2. Contenuti.​​ Il d.s. viene considerato secondo tre fondamentali accezioni: a) funzionario; b) leader educativo; c) operatore dell’«educazionale». La prima configurazione – particolarmente presente nei sistemi scolastici europei continentali di derivazione napoleonica e prussiana – considera il d.s. come una figura completamente e compiutamente inclusa nella logica dell’amministrazione di natura burocratica, ultimo anello della catena gerarchica di disposizioni e poteri formali (uffici, programmi, circolari, ordinanze) che governano il funzionamento dell’apparato. Egli deve assicurare, quindi, il rispetto delle norme, vigilare sull’operato del personale, esaudire tutti gli adempimenti che gli vengono attribuiti allo scopo di promuovere l’istruzione e di perseguire gli obiettivi assegnati alla scuola. Il secondo profilo trova le sue radici nelle tradizioni basate sui principi della decentralizzazione e dell’appartenenza della scuola alla comunità, che vedono nel d.s. soprattutto il perno animatore di realtà educativamente significative. La sua attività, pertanto, è considerata rilevante non tanto dal punto di vista della correttezza formale quanto da quello della efficacia nei confronti delle finalità sostanziali della scuola e dei suoi agenti principali, vale a dire gli alunni e gli insegnanti. La funzione primaria del d.s., allora, è di contribuire alla «qualità» della propria scuola come luogo formativo. La terza indicazione rimanda alla identificazione dell’«educazionale» come campo intermedio fra il terreno dell’«educativo» e quello dell’«amministrativo» come tali, rispettivamente specifici dell’azione dell’​​ ​​ insegnante e di quella dell’amministratore vero e proprio.

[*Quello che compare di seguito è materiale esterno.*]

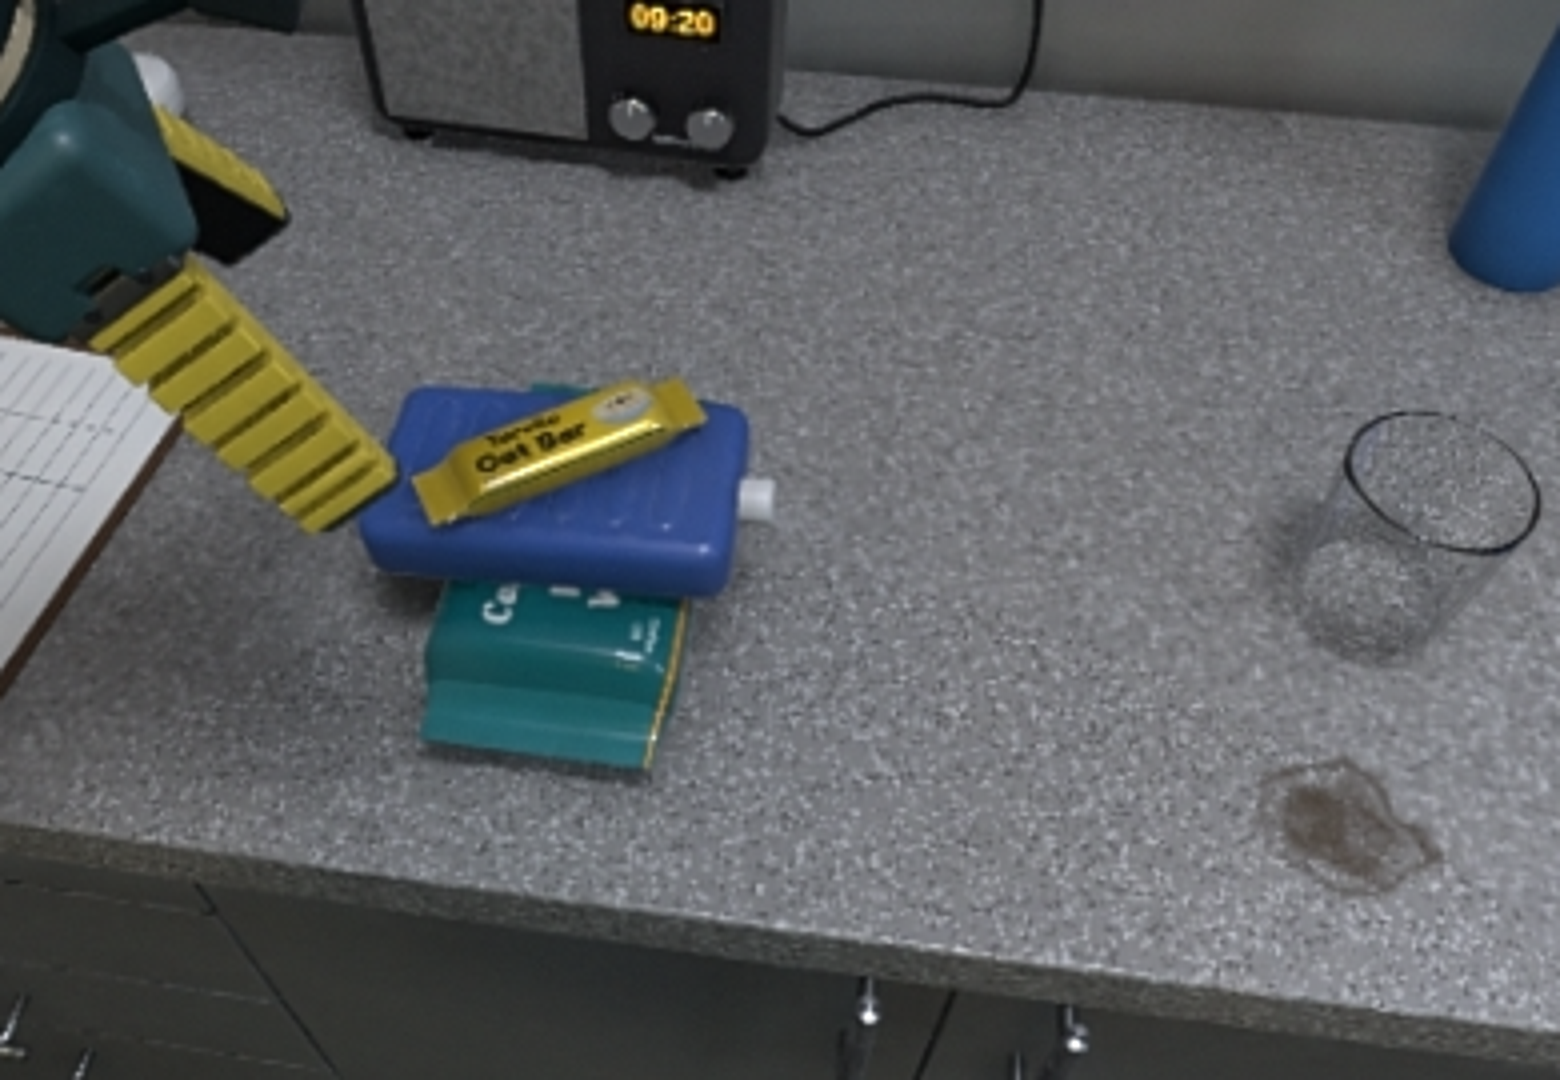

L’«educazionale» costituisce una sorta di nodo centrale di una linea che ha per oggetto le strutture funzionali della scuola e che, provenendo dall’amministrativo, finisce con l’attraversare il campo dell’educativo. La dirigenza scolastica, in quanto settore di attività professionale, si concretizza prevalentemente nell’ordine delle strutture funzionali, ma non è lontana in assoluto da quello dei rapporti; in questo senso, vengono ad emergere due principali componenti della professionalità dirigenziale, che hanno rispettivamente a che fare con l’​​ ​​ organizzazione scolastica e con la​​ ​​ relazione educativa. Spetta quindi al d.s. espletare compiti di garanzia, animazione, chiarificazione, facilitazione, controllo, innovazione, guida, sostegno, contatto, rassicurazione, protezione.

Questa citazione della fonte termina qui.